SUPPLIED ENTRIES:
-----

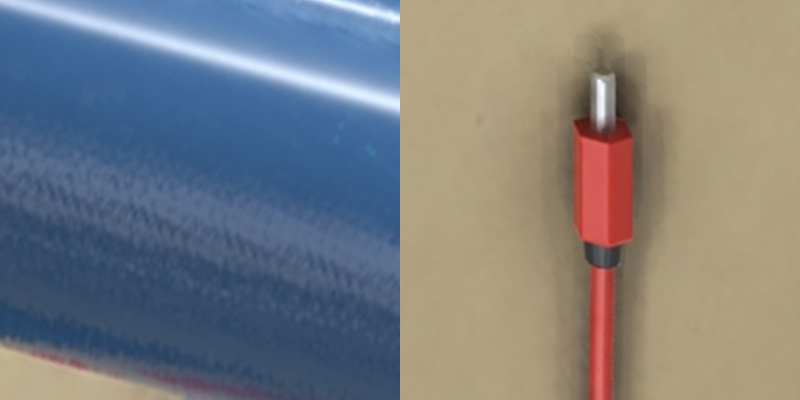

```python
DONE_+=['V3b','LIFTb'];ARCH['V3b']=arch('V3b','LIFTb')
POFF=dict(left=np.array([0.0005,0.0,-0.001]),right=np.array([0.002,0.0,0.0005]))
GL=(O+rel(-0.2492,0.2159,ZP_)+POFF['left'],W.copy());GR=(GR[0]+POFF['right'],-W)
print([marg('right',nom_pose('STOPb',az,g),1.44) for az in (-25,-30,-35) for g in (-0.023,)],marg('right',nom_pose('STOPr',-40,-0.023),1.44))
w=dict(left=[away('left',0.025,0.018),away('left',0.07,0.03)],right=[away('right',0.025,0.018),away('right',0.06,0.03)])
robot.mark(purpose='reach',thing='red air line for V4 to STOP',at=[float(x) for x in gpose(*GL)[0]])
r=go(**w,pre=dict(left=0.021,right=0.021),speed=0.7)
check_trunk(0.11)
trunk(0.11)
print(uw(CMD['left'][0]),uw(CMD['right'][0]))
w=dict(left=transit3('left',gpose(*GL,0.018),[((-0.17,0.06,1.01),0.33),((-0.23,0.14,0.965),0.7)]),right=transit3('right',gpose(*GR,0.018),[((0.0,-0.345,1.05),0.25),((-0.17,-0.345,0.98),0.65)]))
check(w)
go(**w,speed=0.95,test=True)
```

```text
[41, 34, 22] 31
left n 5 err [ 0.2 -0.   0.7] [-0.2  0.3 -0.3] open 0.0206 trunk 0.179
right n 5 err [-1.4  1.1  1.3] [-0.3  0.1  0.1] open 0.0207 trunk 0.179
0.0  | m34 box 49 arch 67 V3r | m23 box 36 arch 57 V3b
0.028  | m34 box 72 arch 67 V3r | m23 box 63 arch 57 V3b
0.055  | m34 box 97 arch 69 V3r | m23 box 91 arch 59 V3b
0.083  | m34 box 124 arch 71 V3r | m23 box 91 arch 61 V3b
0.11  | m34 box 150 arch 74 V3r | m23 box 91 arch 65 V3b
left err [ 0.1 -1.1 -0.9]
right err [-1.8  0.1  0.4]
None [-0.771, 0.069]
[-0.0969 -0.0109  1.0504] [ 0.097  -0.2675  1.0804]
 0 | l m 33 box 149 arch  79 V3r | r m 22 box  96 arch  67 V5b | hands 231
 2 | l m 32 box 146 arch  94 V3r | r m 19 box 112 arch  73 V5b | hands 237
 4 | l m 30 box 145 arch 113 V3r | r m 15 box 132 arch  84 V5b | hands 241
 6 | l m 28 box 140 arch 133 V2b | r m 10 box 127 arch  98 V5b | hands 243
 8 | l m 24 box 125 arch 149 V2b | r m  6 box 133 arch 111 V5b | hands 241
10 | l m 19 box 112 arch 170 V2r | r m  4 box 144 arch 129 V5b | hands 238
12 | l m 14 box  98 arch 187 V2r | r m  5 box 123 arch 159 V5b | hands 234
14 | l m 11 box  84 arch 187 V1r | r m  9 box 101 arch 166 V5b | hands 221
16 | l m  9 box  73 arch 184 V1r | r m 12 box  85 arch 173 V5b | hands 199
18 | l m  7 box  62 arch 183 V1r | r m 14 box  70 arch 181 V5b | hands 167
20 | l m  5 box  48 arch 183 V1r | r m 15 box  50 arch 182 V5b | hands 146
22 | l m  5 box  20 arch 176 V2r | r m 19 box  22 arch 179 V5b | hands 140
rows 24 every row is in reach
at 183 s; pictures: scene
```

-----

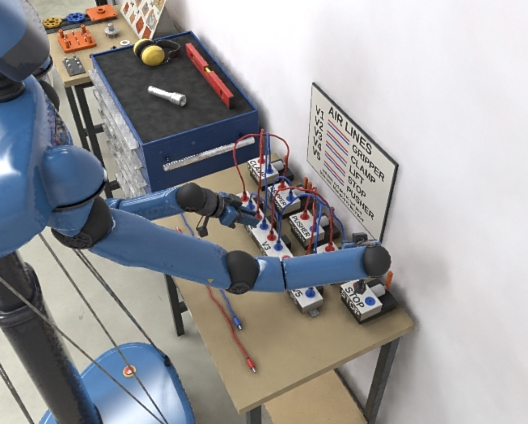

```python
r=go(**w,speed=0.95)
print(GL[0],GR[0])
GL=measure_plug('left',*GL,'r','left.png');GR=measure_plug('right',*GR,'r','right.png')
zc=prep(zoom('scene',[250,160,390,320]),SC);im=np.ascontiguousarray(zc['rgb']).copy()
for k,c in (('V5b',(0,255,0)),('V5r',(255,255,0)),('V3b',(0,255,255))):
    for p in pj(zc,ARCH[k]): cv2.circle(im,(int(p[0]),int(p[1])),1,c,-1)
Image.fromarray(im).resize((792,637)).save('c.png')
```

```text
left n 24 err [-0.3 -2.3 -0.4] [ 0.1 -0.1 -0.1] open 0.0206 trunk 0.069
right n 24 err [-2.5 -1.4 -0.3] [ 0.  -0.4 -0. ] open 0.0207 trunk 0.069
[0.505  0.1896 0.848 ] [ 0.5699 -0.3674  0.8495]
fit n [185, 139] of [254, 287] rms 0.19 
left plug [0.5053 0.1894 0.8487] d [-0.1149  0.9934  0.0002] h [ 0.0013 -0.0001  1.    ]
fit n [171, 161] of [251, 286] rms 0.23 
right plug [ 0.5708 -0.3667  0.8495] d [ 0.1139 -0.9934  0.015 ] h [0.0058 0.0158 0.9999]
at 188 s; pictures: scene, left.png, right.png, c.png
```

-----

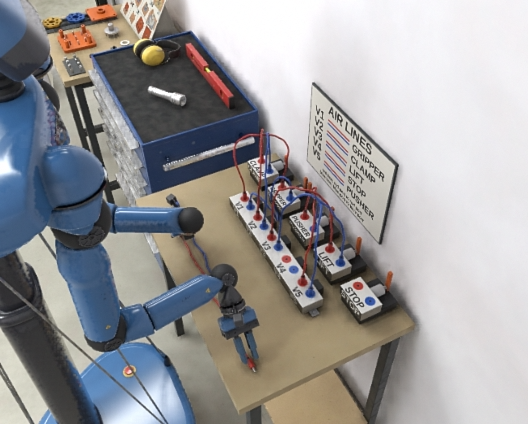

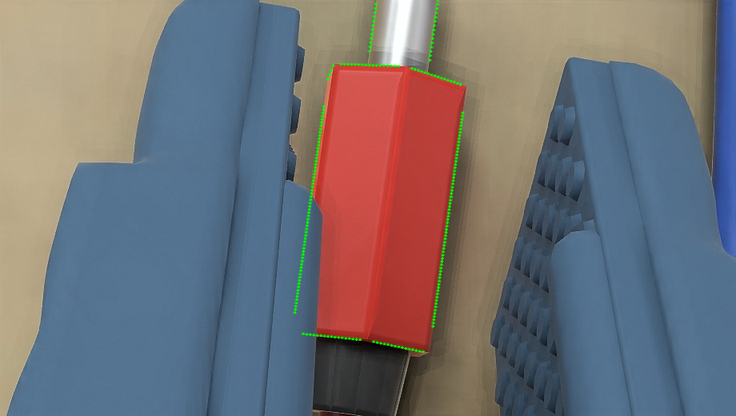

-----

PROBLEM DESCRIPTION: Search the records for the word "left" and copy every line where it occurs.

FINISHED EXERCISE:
POFF=dict(left=np.array([0.0005,0.0,-0.001]),right=np.array([0.002,0.0,0.0005]))
GL=(O+rel(-0.2492,0.2159,ZP_)+POFF['left'],W.copy());GR=(GR[0]+POFF['right'],-W)
w=dict(left=[away('left',0.025,0.018),away('left',0.07,0.03)],right=[away('right',0.025,0.018),away('right',0.06,0.03)])
r=go(**w,pre=dict(left=0.021,right=0.021),speed=0.7)
print(uw(CMD['left'][0]),uw(CMD['right'][0]))
w=dict(left=transit3('left',gpose(*GL,0.018),[((-0.17,0.06,1.01),0.33),((-0.23,0.14,0.965),0.7)]),right=transit3('right',gpose(*GR,0.018),[((0.0,-0.345,1.05),0.25),((-0.17,-0.345,0.98),0.65)]))
left n 5 err [ 0.2 -0.   0.7] [-0.2  0.3 -0.3] open 0.0206 trunk 0.179
left err [ 0.1 -1.1 -0.9]
GL=measure_plug('left',*GL,'r','left.png');GR=measure_plug('right',*GR,'r','right.png')
left n 24 err [-0.3 -2.3 -0.4] [ 0.1 -0.1 -0.1] open 0.0206 trunk 0.069
left plug [0.5053 0.1894 0.8487] d [-0.1149  0.9934  0.0002] h [ 0.0013 -0.0001  1.    ]
at 188 s; pictures: scene, left.png, right.png, c.png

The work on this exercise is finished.